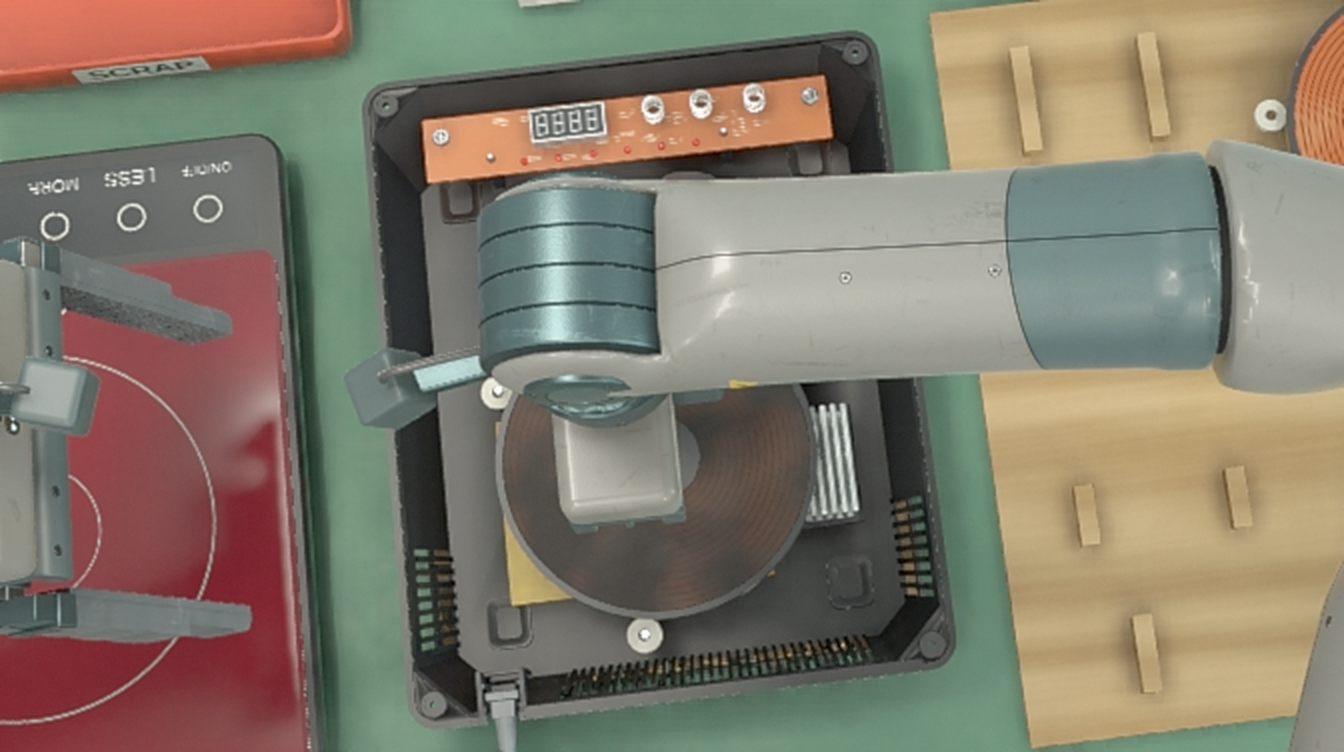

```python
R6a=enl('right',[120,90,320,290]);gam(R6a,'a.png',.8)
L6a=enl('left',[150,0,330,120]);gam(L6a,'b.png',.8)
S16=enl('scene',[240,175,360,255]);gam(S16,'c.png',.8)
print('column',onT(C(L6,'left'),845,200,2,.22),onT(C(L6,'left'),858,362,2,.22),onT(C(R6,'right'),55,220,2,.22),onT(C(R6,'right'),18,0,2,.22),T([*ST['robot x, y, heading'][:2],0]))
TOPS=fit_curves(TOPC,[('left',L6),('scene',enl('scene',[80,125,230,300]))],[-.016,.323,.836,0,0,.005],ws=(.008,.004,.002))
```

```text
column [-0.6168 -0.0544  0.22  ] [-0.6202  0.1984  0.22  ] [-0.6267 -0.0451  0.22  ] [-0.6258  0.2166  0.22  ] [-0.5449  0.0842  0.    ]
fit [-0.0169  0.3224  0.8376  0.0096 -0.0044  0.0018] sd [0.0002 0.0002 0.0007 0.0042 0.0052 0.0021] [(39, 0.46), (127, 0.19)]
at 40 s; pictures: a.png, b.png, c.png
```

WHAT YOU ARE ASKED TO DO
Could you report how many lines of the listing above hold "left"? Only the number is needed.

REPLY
3